In re Anonymous No. 28 D.B. 80, 29 D.B. 80, 30 D.B. 80

22 Pa. D. & C.3d 662
CourtSupreme Court of Pennsylvania
DecidedJune 29, 1982
DocketDisciplinary Board Docket nos. 28 D.B. 80, 29 D.B. 80, 30 D.B. 80
StatusPublished

This text of 22 Pa. D. & C.3d 662 (In re Anonymous No. 28 D.B. 80, 29 D.B. 80, 30 D.B. 80) is published on Counsel Stack Legal Research, covering Supreme Court of Pennsylvania primary law. Counsel Stack provides free access to over 12 million legal documents including statutes, case law, regulations, and constitutions.

Bluebook
In re Anonymous No. 28 D.B. 80, 29 D.B. 80, 30 D.B. 80, 22 Pa. D. & C.3d 662 (Pa. 1982).

Opinion

HEARING COMMITTEE REPORT

SUMMARY

The hearings referred to herein involve three petitions for discipline filed at nos. 28 D.B. 80, 29 D.B. 80 and 30 D.B. 80, which are substantially identical and which were consolidated for hearing.

The petitions each contain one charge, namely, that between September or October, 1971 and December, 1974, while the three respondents (each of whom is named in a separate petition) were partners engaged in the practice of law, said respondents regularly paid sums of money to bail bondsmen as compensation for said bondsmen’s referring criminal defendants to respondents. The petitions alleged that over $30,000 was paid by respondents to the bail bondsmen, representing a portion of respondents’ fees in each “referred” case.

Respondents and Disciplinary Counsel entered into a stipulation admitting substantially all of the allegations of the petitions, but respondents moved [663]*663to dismiss said petitions based upon, inter alia, “staleness” and “selective prosecution.” These motions were denied by the committee, which, after the initial hearing on the substantive issues, found that misconduct had occurred. Mitigation hearings then ensued.

The issues are whether respondents’ conduct violated Disciplinary Rules 2-103(B), 2-103(C) and 3-102(A) (Respondents having stipulated that they did engage in the conduct alleged) and in view of the issues raised by respondents and the extensive mitigation testimony received on respondents’ behalf, what if any discipline should be imposed.

The committee finds that respondents have violated Disciplinary Rules 2-103(B) and 3-102(A) and the committee recommends a private reprimand for each respondent.

STATEMENT OF THE CASE

The three petitions for discipline were filed May 28, 1980, alleging that between October, 1971 (more than eight years prior to the date of the petitions)1 and December, 1974, respondents were partners engaged in the practice of law.
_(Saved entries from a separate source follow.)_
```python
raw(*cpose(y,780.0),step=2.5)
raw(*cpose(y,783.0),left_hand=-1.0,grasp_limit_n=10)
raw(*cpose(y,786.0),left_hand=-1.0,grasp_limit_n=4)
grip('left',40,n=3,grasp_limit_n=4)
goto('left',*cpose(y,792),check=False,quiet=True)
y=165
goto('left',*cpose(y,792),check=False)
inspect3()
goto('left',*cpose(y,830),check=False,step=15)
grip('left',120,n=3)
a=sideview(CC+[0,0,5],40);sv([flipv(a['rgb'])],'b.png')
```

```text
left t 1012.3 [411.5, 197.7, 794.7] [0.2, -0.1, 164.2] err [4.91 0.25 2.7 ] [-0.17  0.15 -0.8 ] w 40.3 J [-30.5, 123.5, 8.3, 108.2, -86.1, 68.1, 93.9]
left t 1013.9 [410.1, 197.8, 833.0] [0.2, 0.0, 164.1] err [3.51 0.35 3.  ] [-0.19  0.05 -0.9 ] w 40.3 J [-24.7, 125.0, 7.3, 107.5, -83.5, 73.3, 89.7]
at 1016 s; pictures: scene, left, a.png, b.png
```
The petitions further alleged that respondents had an oral agreement with [A, B, C] and other bondsmen to pay sums of money to said bondsmen as a sort of “referral fee” for referring criminal defendants to respondents for representation.

Each respondent duly filed an answer admitting that respondents paid money to bondsmen but only when referrals resulted in respondents’ being engaged (not for referrals per se). The fees paid to the [664]*664bondsmen were based upon the legal fee collected from the criminal defendant.2

Each respondent included with his answer a section entitled “New Matter” or “Affirmative Defenses” raising issues which were repeatedly raised in these proceedings, and which will be discussed in this report. These included:

(a) “Staleness” — Most of the payments alleged in the petition occurred more than six years prior to filing of the petition and many more than six years prior to the initial letter to respondents.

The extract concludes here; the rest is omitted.